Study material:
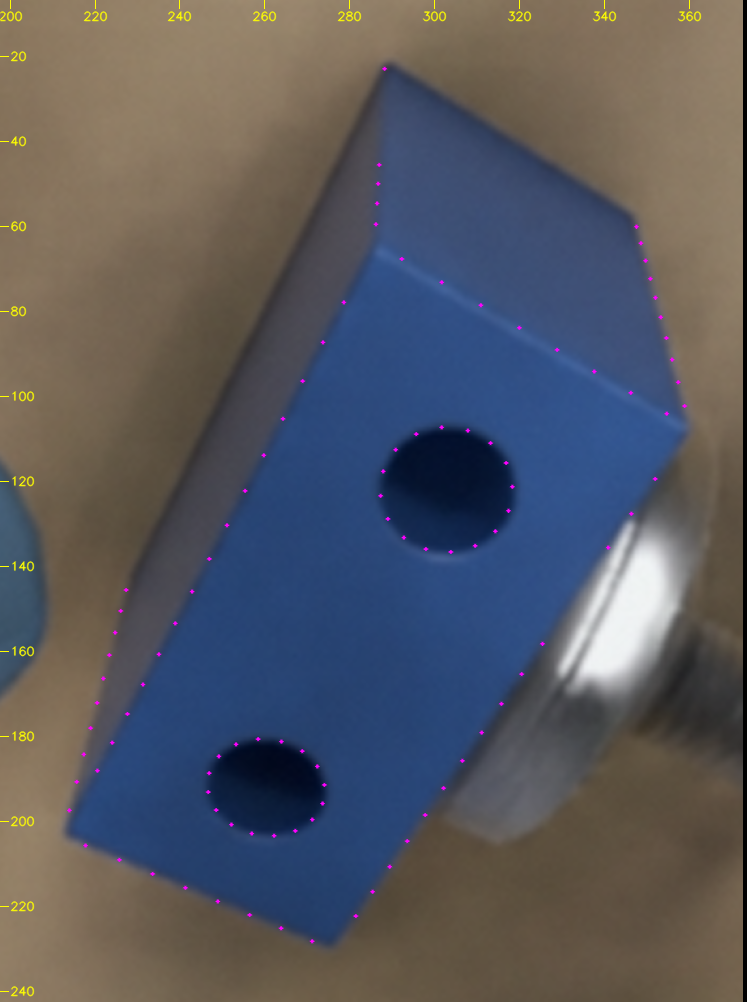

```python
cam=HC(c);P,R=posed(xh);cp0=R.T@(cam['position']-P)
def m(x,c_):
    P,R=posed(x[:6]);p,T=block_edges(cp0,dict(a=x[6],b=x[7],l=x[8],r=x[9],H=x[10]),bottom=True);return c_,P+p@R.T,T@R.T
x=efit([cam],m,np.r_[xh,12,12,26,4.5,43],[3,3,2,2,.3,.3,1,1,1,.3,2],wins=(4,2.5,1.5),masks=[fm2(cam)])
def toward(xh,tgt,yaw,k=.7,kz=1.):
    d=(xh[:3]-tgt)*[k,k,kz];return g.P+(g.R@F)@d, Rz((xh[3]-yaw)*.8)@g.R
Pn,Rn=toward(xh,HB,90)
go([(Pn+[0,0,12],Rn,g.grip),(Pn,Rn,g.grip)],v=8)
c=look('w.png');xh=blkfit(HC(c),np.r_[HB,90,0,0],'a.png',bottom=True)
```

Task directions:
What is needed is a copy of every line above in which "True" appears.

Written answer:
    P,R=posed(x[:6]);p,T=block_edges(cp0,dict(a=x[6],b=x[7],l=x[8],r=x[9],H=x[10]),bottom=True);return c_,P+p@R.T,T@R.T
c=look('w.png');xh=blkfit(HC(c),np.r_[HB,90,0,0],'a.png',bottom=True)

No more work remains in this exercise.